Menurutnya, sistem kuota memang memiliki kelemahan, namun penghapusannya tidak boleh membuka peluang bagi dominasi baru dalam bentuk monopoli terselubung. Deregulasi yang dilakukan harus mengarah pada kepastian usaha dan perlindungan kepentingan nasional, bukan pada pembentukan kartel impor baru.
Kebijakan Berbasis Data, Bukan Lobi dan Kepentingan
MITI mendorong agar evaluasi dan harmonisasi kebijakan impor daging yang saat ini sedang dilakukan oleh Kementerian Perdagangan bersama kementerian dan lembaga lain harus menghasilkan sistem yang berbasis data, transparan, dan responsif terhadap dinamika pasar domestik.
“Tanpa sistem ini, pembebasan kuota hanya akan melahirkan kebingungan, persaingan tidak sehat, dan potensi disrupsi pasokan yang lebih besar,” jelas Pudjiatmoko.
Ia juga meminta agar pemerintah mengungkap secara terbuka siapa saja pihak yang akan memperoleh akses impor, dan melakukan audit terhadap implementasi kebijakan sebelumnya.
“Pemerintah perlu menyampaikan secara transparan dasar evaluasi dan rencana implementasi penghapusan kuota impor. Audit perlu dilakukan untuk mengidentifikasi potensi konflik kepentingan atau praktik monopoli tersembunyi,” tandasnya.
BUMN Impor Daging: Solusi atau Ancaman?
Pada 2025, BUMN mendapatkan jatah kuota impor daging sebesar 100 ribu ton dari total 180 ribu ton.

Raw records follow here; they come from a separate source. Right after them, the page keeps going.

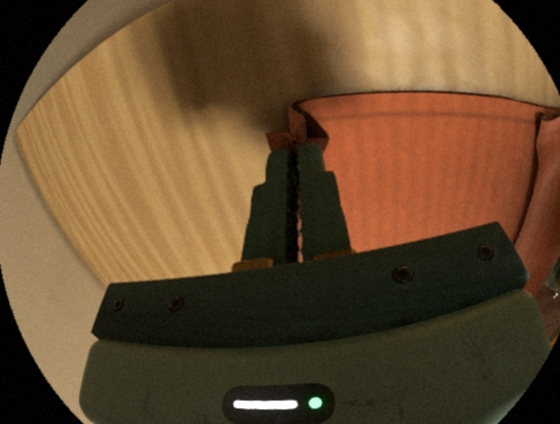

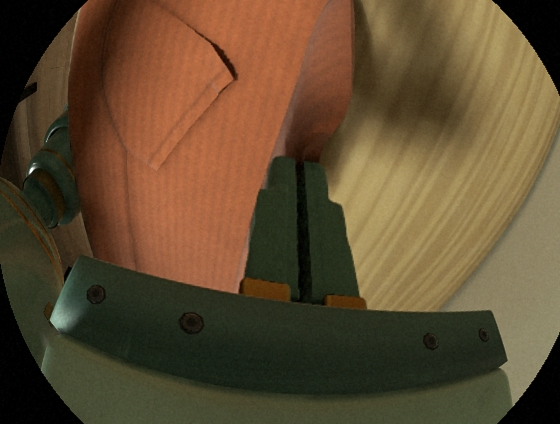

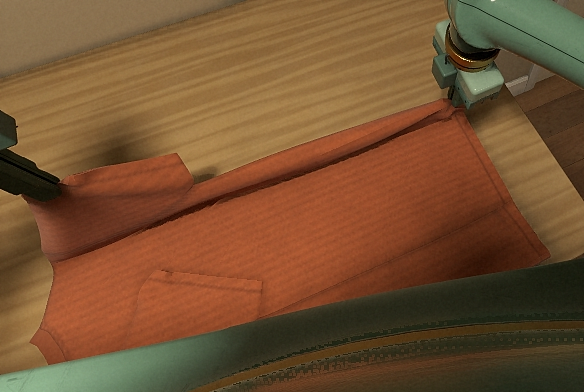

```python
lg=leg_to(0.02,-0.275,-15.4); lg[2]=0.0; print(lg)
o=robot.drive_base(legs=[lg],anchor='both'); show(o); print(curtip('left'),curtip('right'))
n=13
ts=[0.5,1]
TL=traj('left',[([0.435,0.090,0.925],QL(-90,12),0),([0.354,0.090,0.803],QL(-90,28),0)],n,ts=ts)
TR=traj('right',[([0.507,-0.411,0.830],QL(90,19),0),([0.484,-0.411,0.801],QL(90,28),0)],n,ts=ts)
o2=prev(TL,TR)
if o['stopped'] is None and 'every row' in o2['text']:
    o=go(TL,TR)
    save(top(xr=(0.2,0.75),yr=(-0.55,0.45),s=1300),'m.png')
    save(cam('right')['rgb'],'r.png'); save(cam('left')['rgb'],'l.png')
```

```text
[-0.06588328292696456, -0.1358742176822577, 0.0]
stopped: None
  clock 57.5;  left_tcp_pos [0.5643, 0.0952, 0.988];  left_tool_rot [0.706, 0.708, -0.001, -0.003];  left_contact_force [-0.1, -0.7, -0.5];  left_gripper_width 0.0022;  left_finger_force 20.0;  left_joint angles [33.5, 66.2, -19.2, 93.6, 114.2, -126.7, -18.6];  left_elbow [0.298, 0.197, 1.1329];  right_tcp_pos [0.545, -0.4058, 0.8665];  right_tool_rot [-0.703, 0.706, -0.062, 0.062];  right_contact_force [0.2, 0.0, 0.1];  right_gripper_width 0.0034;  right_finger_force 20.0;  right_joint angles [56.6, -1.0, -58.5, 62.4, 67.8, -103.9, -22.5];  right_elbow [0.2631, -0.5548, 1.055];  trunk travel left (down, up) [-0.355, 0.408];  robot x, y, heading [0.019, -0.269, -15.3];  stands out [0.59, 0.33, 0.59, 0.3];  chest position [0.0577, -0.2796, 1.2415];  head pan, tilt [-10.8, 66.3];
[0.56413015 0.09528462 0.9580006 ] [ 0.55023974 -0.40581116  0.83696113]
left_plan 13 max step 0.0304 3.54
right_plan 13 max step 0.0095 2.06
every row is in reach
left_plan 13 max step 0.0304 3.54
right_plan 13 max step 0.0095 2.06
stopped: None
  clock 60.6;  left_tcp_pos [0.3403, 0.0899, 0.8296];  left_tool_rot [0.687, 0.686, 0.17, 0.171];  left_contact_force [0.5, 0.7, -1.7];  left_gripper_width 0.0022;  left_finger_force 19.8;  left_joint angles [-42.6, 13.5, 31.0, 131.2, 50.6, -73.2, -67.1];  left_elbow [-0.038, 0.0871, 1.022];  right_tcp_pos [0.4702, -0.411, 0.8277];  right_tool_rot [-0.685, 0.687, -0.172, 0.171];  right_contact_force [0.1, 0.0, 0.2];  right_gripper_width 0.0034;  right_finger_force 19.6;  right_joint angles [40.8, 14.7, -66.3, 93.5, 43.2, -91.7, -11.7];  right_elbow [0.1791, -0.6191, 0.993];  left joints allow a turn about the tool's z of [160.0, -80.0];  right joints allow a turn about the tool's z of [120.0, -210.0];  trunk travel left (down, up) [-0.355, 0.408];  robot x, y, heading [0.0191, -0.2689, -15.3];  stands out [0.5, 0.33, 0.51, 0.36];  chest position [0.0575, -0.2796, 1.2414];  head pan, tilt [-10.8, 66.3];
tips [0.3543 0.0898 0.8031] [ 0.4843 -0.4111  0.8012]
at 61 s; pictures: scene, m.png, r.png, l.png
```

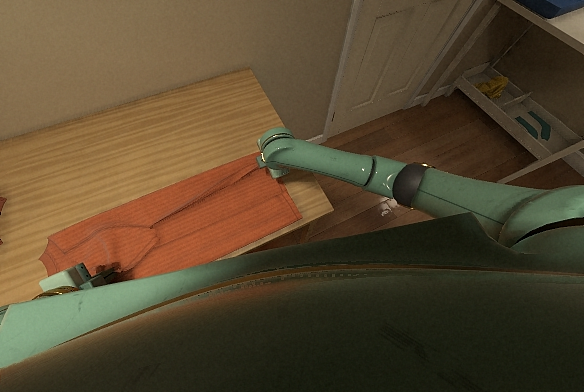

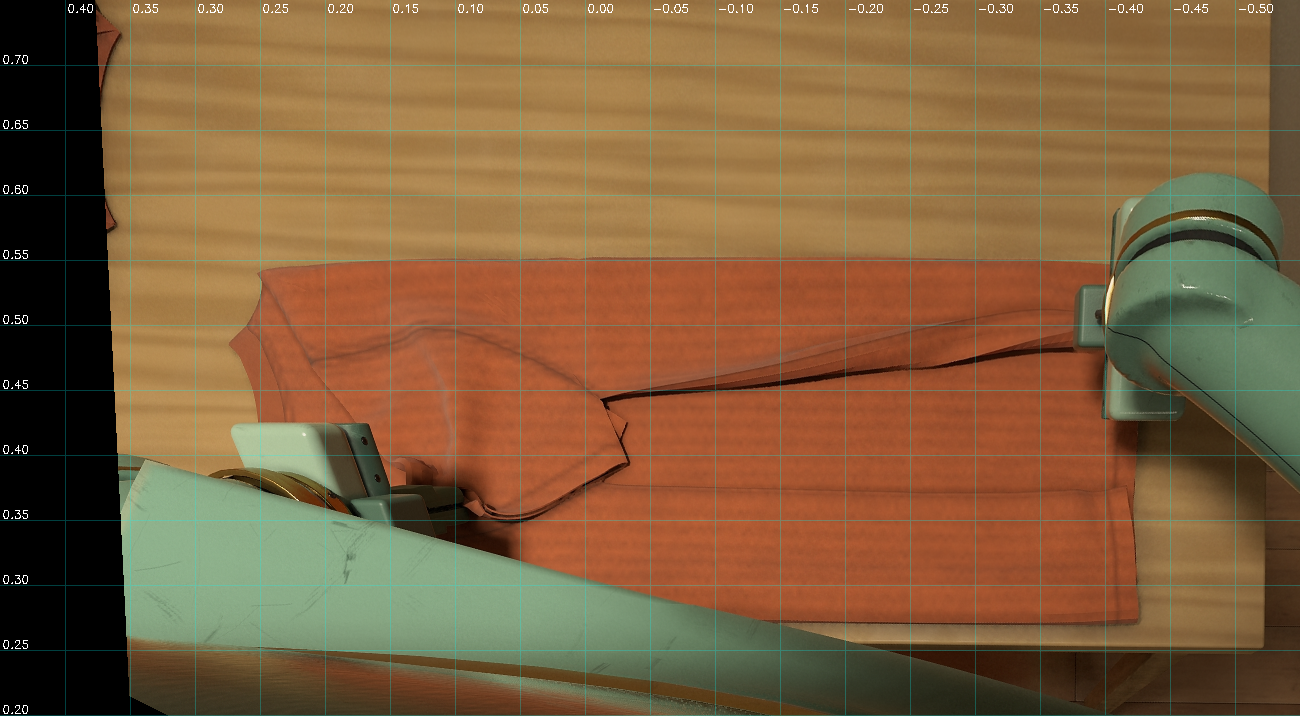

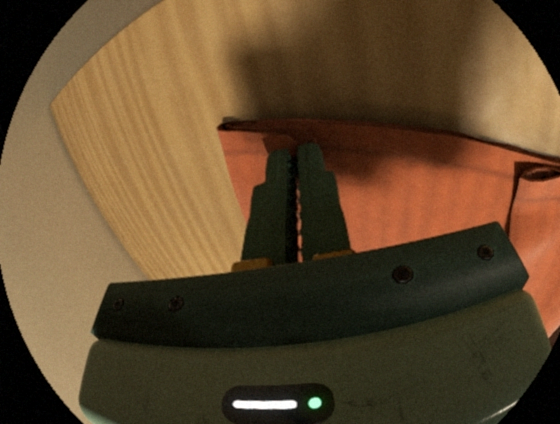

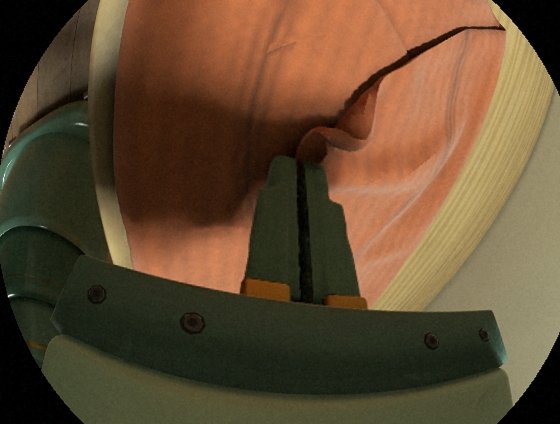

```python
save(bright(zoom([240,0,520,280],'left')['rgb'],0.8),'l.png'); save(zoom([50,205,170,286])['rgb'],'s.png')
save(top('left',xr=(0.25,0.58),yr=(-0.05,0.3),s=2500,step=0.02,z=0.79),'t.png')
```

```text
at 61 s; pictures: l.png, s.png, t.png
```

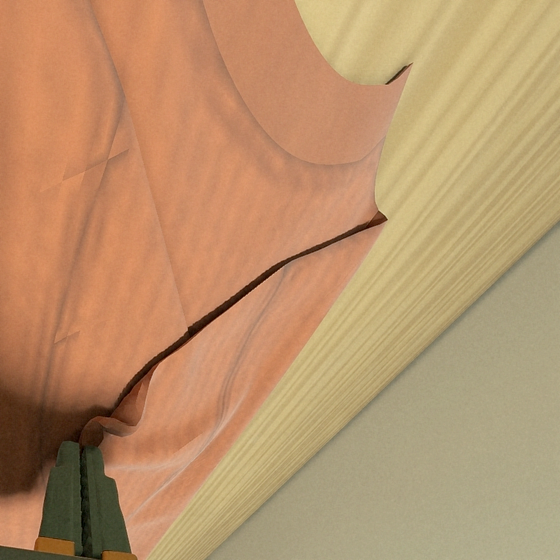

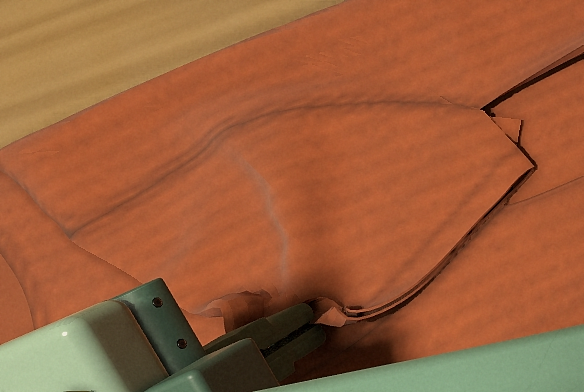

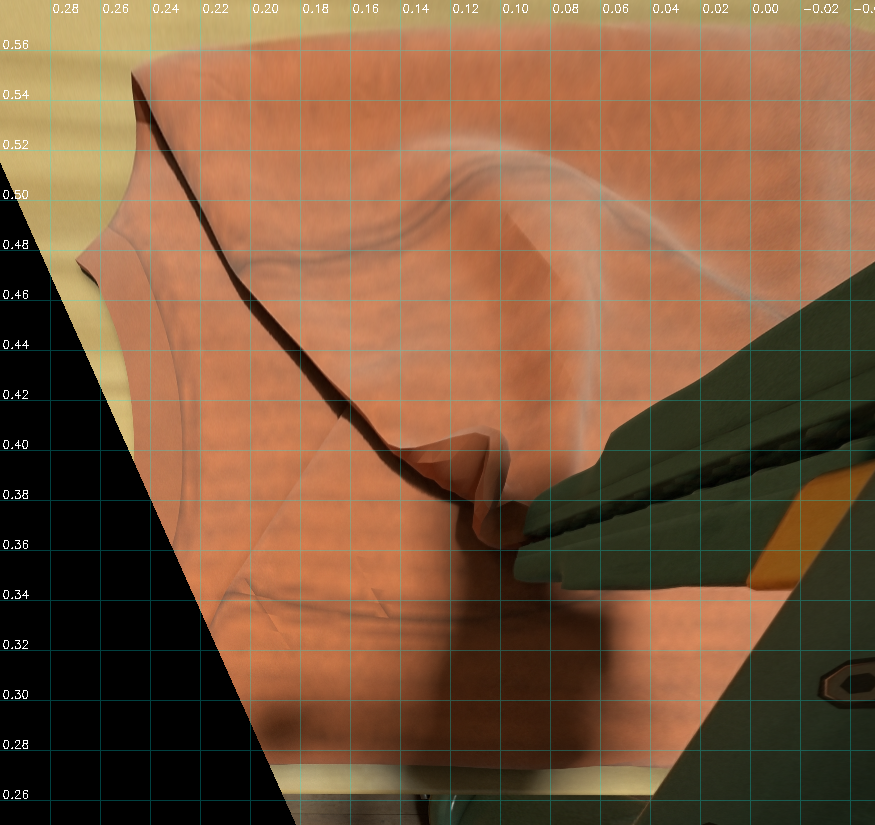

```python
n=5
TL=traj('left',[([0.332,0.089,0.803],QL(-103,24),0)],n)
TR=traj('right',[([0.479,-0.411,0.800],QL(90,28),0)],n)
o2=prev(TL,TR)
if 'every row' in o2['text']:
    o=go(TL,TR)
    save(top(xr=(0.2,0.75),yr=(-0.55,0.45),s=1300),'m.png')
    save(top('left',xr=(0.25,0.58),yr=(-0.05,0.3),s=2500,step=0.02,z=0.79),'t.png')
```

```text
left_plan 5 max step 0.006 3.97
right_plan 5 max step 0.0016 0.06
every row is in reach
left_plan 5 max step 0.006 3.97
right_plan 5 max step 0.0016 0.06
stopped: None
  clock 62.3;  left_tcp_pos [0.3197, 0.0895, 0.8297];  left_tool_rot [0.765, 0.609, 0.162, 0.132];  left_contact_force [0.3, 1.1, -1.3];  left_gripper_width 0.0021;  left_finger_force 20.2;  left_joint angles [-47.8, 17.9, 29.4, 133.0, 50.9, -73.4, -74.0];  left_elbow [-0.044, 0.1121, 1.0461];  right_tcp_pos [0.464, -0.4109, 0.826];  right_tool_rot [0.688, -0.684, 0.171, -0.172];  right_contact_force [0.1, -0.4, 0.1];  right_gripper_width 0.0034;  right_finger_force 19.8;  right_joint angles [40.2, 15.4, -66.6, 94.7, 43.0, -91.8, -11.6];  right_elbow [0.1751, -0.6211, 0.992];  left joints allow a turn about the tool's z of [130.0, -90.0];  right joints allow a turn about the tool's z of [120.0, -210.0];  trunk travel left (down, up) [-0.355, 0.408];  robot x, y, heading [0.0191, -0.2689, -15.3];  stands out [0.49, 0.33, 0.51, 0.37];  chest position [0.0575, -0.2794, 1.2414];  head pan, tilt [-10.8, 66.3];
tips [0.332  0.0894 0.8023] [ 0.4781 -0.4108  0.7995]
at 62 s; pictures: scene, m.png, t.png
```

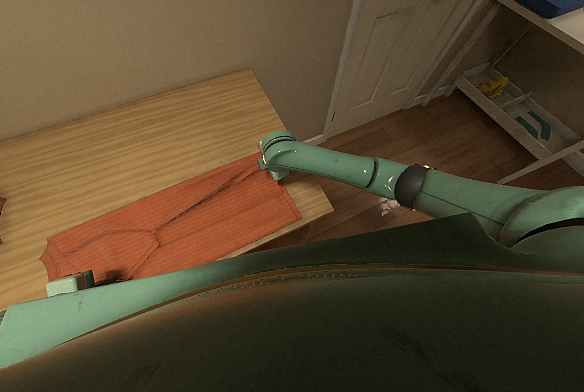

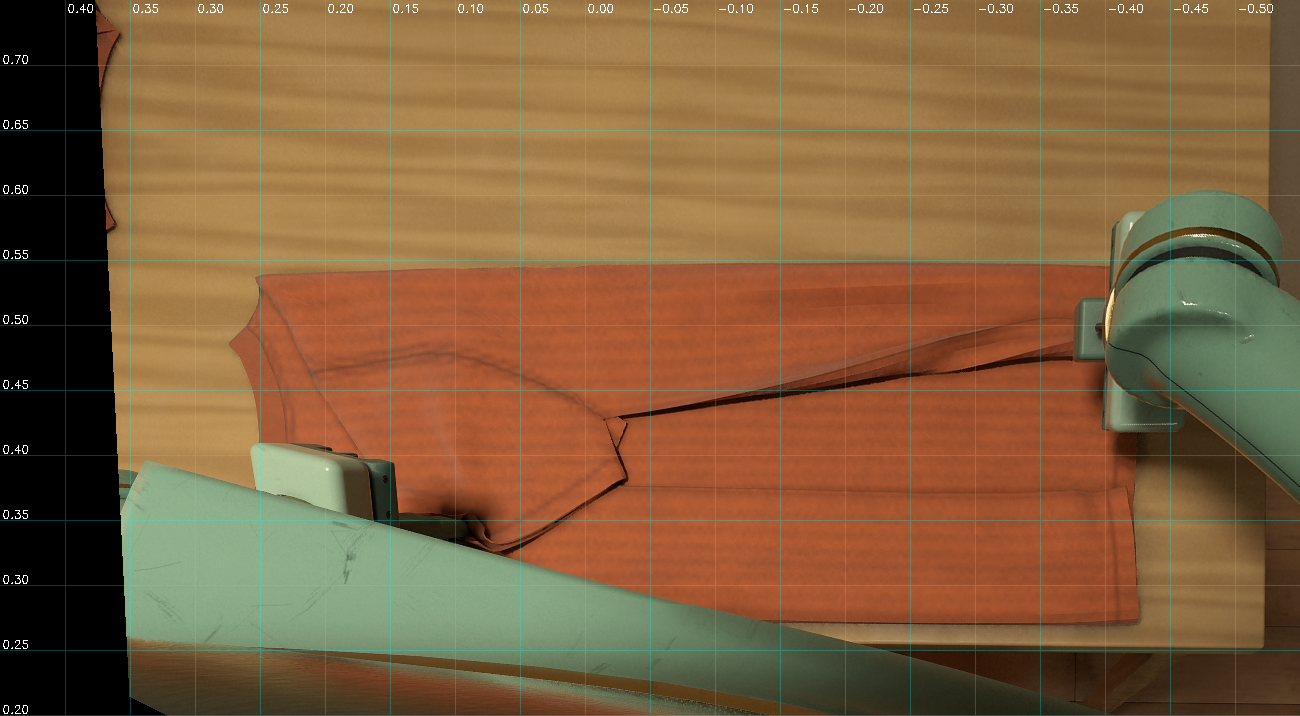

Menurut Pudjiatmoko, hal ini harus diiringi dengan pengawasan ketat agar tidak meminggirkan pelaku usaha lokal yang berpengalaman.
“Penguatan sektor peternakan dalam negeri memerlukan perlindungan pasar domestik dan dukungan rantai pasok lokal, bukan hanya membuka jalan bagi aktor baru,” tegasnya.
Ia menambahkan bahwa swasembada bukan mimpi, asalkan kebijakan tidak dikorbankan demi kepentingan jangka pendek atau sekadar ganti pemain.
Penutup: Saatnya Tata Niaga Daging Dibenahi Secara Menyeluruh
MITI mengingatkan bahwa solusi terhadap tingginya harga daging dan rendahnya konsumsi protein hewani di Indonesia tidak cukup hanya dengan membuka kran impor. Pemerintah harus fokus pada peningkatan kapasitas produksi dalam negeri, memperbaiki distribusi, serta memastikan kebijakan pangan yang berkelanjutan dan berpihak pada produsen lokal.
Ke depan, swasembada daging harus dikawal dengan indikator yang terukur, melibatkan investor swasta yang kredibel, dan menjamin kompetisi yang sehat dalam distribusi komoditas pangan strategis.
“Jika benar ingin menciptakan harga daging yang terjangkau, konsumsi protein hewani yang meningkat, dan usaha yang kompetitif, maka solusi bukan hanya soal kuota atau izin impor—tetapi keberpihakan terhadap produsen dalam negeri,” pungkas Pudjiatmoko.